How Many Calories Are In 2, 3, Or 5 Kisses?

Use the 23-per-piece rule: two pieces ~46, three ~70, five ~115. If you picked a flavor with a filling, add a couple of calories per piece and you’ll be on target.

How Many Kisses Fit Into 100 Calories?

Four pieces slide just under that mark for milk chocolate. Dark usually fits the same plan, while cookie or caramel versions tend to hit the line at four flat.

How Much Sugar Per Kiss?

The 7-piece panel lists 18 grams of total sugars, which works out to about 2.6 grams per candy. That’s a teaspoon every three pieces or so. Dark tends to run lower; filled flavors run higher.

Baking, Party Trays, And Snack Ideas

Those little drops earn a place well beyond the candy dish. Try a pretzel bite: place one KISS on a mini pretzel, warm in a low oven until glossy, then press a peanut on top. Your math is easy: one candy (~23), one pretzel (~30), one peanut (~6) lands near 60 calories each. Want s’mores vibes? Use a graham square instead of a pretzel and swap the peanut for a mini marshmallow; that pop comes in around the same number.

For trail mix, count candies rather than pouring. Pair three KISSES with a quarter cup of lightly salted almonds and a handful of dried cherries for a movie bowl that feels generous while keeping the chocolate portion steady. If you bring a platter to a party, set a small sign with “160 calories per 7 pieces” so guests can pace themselves without guesswork.

Label Notes Worth Reading

All KISSES list a serving as seven pieces. Some seasonal editions adjust sugars, fat, or sodium a touch, and almond bags note tree nuts clearly. The milk chocolate staple is labeled gluten free.
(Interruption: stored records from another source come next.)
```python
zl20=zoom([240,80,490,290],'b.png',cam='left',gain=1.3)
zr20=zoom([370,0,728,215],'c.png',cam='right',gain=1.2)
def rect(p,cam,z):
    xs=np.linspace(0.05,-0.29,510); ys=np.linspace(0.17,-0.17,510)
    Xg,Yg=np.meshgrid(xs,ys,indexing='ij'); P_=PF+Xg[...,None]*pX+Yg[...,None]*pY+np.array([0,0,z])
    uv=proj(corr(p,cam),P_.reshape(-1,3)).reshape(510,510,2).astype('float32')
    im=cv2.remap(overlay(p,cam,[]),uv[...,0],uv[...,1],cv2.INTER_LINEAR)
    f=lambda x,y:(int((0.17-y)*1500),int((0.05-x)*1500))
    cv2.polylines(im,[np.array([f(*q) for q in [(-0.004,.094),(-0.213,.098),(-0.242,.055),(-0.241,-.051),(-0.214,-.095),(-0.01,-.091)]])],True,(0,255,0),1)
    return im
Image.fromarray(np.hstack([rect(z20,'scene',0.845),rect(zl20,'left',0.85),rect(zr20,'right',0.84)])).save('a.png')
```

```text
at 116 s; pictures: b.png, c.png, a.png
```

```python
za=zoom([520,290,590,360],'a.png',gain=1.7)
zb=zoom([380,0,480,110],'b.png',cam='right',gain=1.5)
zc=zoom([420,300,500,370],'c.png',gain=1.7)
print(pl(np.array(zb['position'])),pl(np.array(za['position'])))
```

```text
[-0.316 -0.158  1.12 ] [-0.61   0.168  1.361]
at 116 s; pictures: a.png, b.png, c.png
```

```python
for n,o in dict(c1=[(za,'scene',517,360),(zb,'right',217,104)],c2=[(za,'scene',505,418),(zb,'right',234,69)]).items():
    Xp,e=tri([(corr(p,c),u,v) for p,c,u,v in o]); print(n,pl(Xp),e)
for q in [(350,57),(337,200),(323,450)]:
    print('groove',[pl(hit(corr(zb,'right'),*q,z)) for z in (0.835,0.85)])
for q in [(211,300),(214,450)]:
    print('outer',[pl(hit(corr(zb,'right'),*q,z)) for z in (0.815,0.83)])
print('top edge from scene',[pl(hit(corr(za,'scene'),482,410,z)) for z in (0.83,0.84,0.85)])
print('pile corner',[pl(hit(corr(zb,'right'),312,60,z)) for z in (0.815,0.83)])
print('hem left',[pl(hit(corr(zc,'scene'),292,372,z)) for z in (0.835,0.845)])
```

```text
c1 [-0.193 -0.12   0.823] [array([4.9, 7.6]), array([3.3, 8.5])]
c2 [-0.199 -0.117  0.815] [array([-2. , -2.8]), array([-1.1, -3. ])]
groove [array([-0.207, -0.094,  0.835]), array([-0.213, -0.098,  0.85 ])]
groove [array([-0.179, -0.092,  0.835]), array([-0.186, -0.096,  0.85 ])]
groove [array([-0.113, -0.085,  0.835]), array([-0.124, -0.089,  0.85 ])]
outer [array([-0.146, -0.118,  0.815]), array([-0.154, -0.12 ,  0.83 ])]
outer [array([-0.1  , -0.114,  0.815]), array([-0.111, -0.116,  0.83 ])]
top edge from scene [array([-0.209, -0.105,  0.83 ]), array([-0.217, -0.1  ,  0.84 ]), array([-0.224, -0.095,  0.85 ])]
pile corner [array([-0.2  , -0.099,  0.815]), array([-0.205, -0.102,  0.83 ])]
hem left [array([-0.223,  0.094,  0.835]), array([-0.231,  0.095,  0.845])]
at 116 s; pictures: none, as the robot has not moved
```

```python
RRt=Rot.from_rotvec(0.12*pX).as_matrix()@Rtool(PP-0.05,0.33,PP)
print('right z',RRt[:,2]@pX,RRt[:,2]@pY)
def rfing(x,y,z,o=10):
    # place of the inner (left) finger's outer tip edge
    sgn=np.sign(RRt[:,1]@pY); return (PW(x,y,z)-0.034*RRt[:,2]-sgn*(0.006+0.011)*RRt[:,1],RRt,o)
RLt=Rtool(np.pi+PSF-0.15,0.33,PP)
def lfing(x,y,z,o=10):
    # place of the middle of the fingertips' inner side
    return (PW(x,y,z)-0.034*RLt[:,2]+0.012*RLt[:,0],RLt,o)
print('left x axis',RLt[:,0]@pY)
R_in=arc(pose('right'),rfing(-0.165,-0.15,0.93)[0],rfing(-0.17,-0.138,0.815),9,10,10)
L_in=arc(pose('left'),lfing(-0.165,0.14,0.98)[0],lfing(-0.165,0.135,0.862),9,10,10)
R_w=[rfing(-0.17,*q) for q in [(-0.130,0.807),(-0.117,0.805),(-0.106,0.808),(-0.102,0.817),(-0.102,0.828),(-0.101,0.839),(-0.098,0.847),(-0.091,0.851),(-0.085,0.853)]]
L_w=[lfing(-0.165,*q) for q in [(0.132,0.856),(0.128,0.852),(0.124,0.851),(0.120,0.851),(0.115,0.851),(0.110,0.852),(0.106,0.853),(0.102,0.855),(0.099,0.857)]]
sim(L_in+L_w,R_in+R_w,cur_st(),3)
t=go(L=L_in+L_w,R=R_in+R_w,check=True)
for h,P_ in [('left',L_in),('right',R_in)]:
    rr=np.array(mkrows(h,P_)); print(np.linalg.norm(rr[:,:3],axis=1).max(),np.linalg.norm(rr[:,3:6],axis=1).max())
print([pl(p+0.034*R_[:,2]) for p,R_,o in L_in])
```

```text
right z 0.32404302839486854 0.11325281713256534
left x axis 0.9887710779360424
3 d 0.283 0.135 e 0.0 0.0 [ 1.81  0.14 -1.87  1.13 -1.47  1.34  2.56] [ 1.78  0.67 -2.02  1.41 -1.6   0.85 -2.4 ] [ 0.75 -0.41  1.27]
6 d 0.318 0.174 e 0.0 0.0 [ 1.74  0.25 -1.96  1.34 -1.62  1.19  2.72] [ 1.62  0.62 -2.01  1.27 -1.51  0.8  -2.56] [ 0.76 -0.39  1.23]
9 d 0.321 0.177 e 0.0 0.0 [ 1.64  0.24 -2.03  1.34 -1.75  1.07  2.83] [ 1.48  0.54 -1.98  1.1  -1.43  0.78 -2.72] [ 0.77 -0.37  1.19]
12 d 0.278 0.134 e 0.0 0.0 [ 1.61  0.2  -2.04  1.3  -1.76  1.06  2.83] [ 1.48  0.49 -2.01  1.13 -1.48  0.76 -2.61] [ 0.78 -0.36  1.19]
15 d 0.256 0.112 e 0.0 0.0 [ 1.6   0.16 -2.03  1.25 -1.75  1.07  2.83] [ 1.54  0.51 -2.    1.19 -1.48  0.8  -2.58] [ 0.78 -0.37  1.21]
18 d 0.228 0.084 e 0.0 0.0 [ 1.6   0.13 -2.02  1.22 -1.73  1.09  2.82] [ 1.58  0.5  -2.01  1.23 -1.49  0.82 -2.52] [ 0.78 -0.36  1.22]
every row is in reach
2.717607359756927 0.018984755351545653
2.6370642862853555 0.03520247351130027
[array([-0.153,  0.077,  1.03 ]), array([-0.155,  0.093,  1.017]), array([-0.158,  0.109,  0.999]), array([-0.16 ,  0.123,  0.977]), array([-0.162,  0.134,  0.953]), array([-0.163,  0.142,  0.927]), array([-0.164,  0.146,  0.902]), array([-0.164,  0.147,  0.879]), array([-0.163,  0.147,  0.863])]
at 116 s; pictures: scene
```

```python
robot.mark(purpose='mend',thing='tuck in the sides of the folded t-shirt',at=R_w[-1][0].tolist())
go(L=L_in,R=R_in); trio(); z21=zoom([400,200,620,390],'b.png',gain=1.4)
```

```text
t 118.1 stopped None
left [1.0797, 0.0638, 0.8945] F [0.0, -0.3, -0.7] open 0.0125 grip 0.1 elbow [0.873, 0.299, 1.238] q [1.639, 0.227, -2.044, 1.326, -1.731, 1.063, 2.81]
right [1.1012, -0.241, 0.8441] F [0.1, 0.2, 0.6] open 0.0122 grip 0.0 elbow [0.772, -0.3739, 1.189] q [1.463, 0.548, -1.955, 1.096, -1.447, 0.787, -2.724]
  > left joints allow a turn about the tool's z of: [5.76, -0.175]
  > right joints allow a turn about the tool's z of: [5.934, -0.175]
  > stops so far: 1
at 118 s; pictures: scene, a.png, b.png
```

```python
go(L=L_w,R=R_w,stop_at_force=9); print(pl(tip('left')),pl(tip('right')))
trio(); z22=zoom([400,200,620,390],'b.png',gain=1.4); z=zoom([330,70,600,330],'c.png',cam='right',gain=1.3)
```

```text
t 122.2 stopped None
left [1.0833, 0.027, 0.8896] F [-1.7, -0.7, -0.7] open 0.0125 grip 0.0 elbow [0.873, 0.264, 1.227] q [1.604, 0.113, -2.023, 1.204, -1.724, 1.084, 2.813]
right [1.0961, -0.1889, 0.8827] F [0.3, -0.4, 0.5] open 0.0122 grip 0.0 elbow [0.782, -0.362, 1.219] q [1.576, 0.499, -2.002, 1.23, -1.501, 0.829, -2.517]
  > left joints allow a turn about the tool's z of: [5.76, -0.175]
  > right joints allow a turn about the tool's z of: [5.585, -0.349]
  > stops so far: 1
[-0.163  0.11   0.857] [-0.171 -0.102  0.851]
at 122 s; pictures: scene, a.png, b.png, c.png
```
If you follow a strict pattern, scan the panel when the bag design changes, then update your notes and any pre-logged entries in trackers so your counts stay honest.

Calorie Math For Bags And Bowls

The math scales easily. Take the bag weight in grams and divide by about 4.6 to estimate pieces, then multiply by ~23 calories for a rough total. A common 10.8-ounce bag weighs about 306 grams, which works out to roughly 65–70 candies and something in the neighborhood of 1,500 calories for the whole bag. If you decant into jars, write the piece count on masking tape so you can refill bowls without losing track.

Storage, Melt, And Portion Control Tricks

Room-temp storage keeps texture snappy. If your kitchen runs warm, park the bag in a cool cabinet rather than the fridge; condensation can streak the surface when you bring it back out. For portion control, move a week’s worth into a zip bag and stash the rest in a hard-to-reach spot. Another simple nudge: pick a small dish that holds exactly the number you planned and stick to that rule during movie nights.

Where These Numbers Come From

The serving and calorie figures used here are pulled directly from the maker’s published panel and mirrored by reputable nutrition databases that draw from branded sources. If a third-party app shows something different, trust the bag in your hand and adjust the entry so your diary reflects what you actually ate.